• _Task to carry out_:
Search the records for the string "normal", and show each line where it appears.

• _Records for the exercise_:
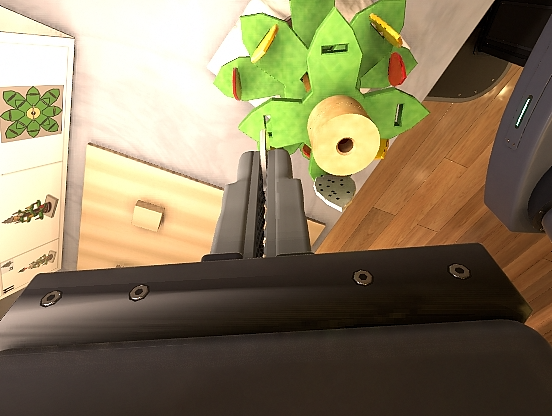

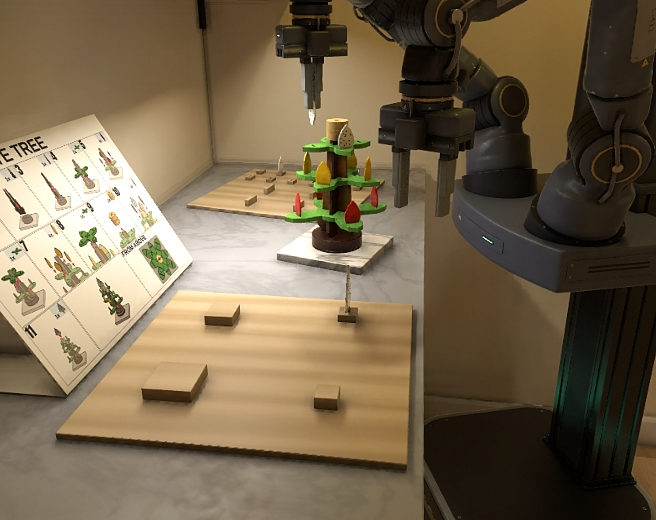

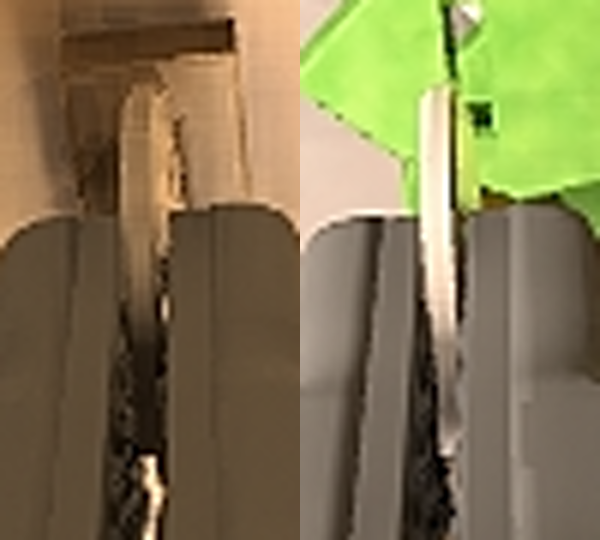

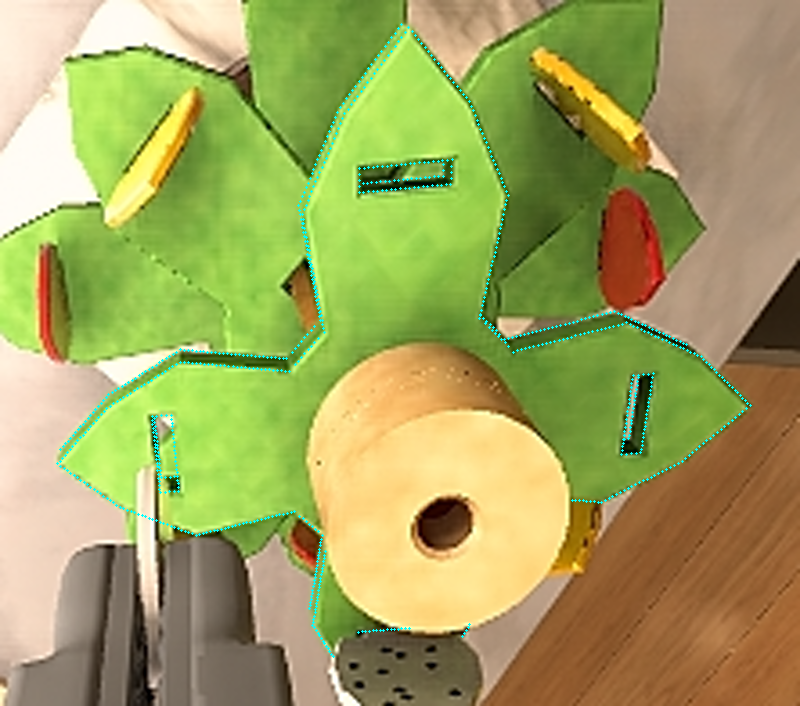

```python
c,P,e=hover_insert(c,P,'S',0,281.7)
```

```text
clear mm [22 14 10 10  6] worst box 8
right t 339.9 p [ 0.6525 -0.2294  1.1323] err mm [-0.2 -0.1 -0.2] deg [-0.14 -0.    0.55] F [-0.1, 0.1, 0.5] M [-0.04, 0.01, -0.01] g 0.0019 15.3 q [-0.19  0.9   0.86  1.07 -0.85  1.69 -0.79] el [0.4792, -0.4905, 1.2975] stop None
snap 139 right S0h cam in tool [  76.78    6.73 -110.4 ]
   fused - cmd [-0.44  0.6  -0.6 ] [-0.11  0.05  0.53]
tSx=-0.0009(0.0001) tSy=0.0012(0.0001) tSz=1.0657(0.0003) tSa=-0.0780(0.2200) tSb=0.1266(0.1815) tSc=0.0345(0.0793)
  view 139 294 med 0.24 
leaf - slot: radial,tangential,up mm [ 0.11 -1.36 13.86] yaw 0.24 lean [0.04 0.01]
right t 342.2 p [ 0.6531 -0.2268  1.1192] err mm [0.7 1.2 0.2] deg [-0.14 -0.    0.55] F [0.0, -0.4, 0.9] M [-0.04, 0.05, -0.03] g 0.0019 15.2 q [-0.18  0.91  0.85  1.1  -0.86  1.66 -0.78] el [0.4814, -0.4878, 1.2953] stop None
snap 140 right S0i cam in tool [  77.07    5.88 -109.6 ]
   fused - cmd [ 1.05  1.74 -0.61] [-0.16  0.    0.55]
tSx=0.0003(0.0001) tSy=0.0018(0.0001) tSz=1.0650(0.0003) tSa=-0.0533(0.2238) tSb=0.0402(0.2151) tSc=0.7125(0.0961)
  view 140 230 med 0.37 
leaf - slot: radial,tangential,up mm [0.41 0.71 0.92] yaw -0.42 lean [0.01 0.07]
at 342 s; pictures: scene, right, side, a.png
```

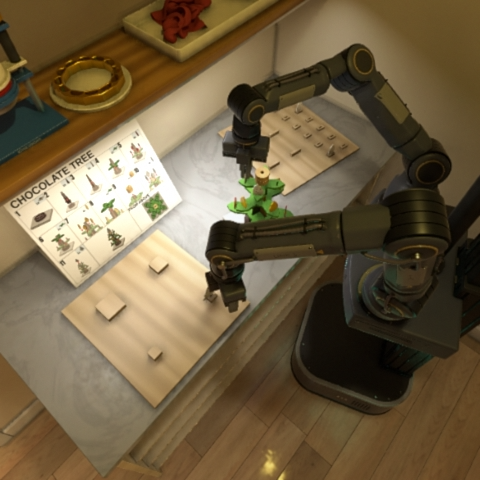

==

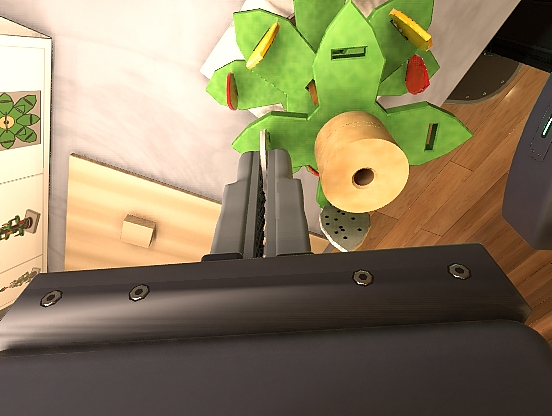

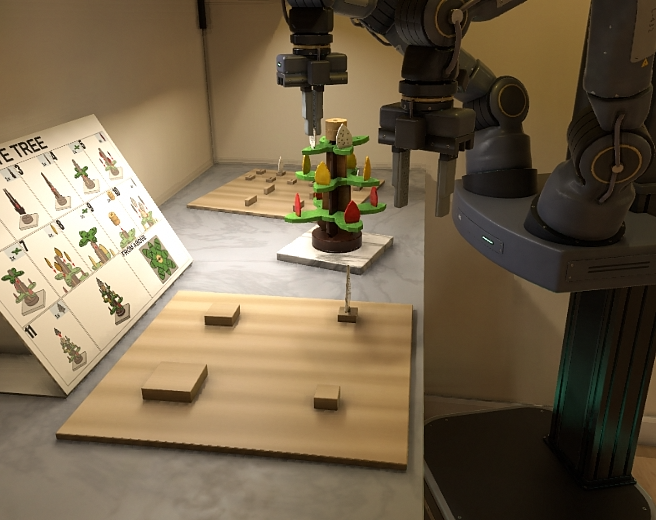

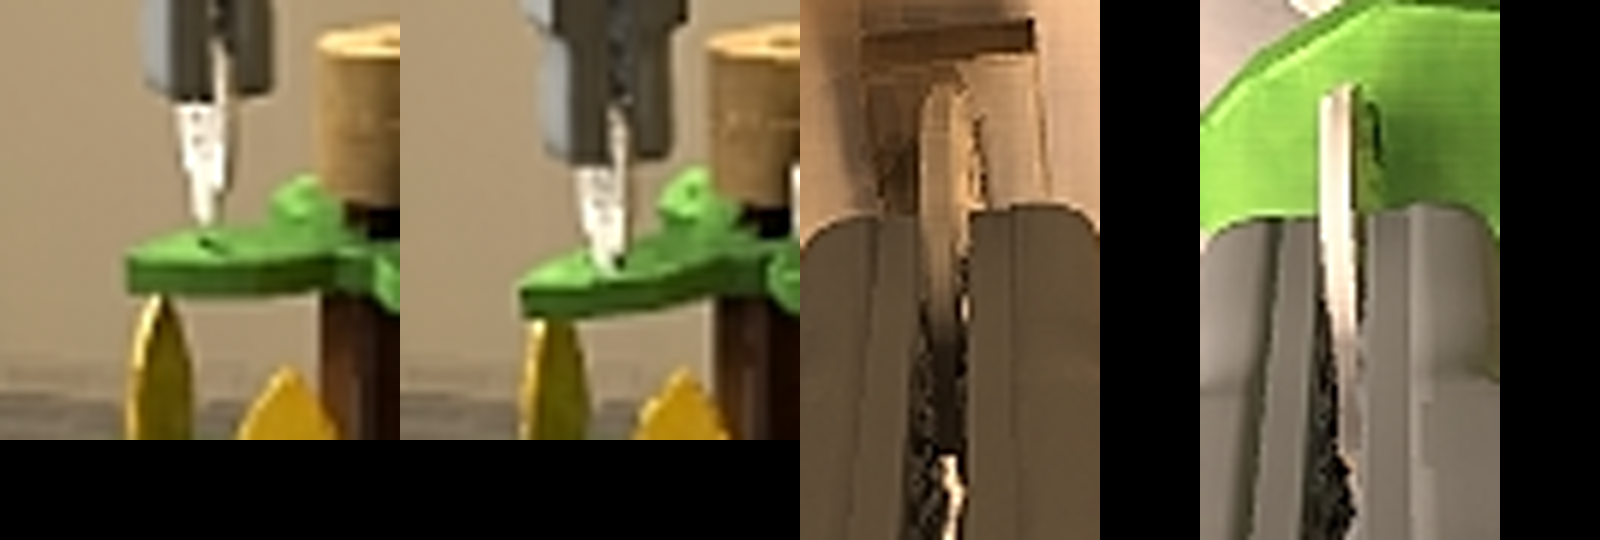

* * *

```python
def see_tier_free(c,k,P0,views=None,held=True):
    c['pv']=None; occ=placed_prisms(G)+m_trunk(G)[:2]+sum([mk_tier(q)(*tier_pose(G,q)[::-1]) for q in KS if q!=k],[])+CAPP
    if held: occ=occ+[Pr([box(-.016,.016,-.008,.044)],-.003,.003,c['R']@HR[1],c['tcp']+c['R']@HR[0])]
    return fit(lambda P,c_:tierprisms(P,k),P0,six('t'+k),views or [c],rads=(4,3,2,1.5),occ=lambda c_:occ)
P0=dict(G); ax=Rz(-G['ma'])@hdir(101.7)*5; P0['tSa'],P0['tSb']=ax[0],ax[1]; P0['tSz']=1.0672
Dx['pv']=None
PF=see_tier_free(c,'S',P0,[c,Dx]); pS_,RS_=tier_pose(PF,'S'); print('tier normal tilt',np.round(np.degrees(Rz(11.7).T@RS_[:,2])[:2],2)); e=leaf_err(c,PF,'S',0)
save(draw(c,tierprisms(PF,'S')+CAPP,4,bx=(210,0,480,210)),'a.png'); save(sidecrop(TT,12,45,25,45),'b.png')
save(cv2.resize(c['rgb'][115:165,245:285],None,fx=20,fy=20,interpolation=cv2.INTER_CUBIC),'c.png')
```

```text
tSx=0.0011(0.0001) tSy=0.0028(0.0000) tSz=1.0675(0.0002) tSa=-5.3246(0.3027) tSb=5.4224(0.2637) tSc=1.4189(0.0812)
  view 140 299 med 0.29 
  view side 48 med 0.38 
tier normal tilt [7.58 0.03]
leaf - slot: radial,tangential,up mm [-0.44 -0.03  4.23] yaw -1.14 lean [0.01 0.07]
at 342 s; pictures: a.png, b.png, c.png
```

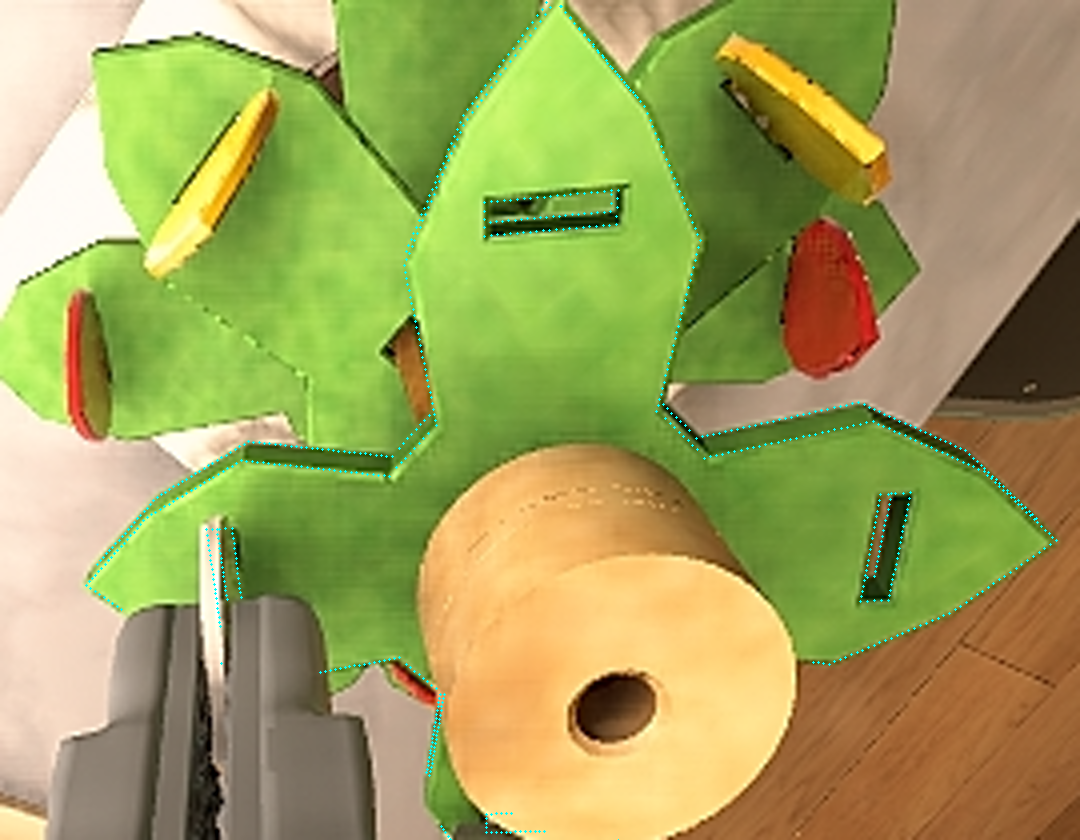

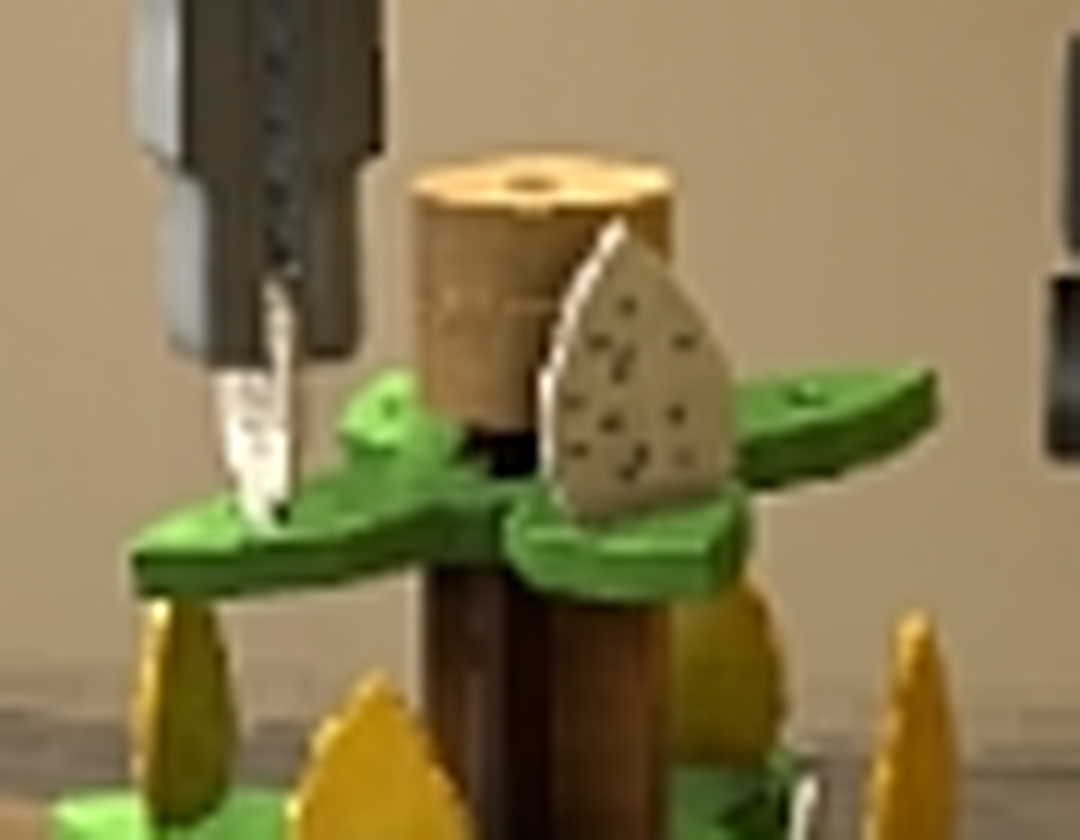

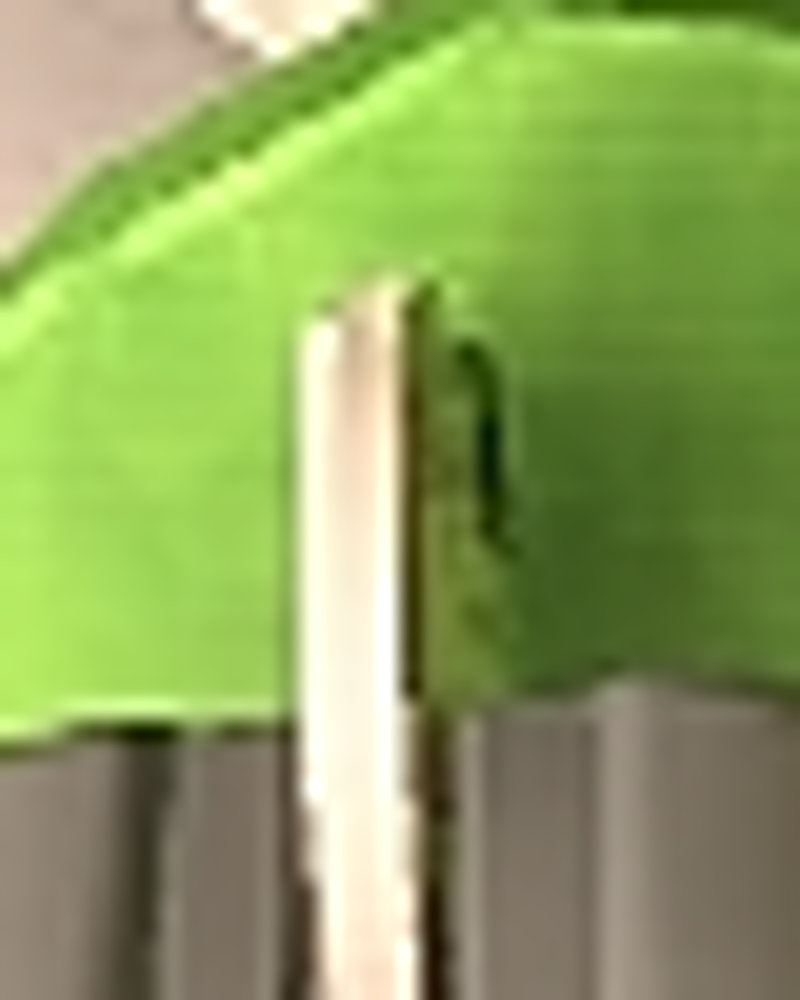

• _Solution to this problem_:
PF=see_tier_free(c,'S',P0,[c,Dx]); pS_,RS_=tier_pose(PF,'S'); print('tier normal tilt',np.round(np.degrees(Rz(11.7).T@RS_[:,2])[:2],2)); e=leaf_err(c,PF,'S',0)
tier normal tilt [7.58 0.03]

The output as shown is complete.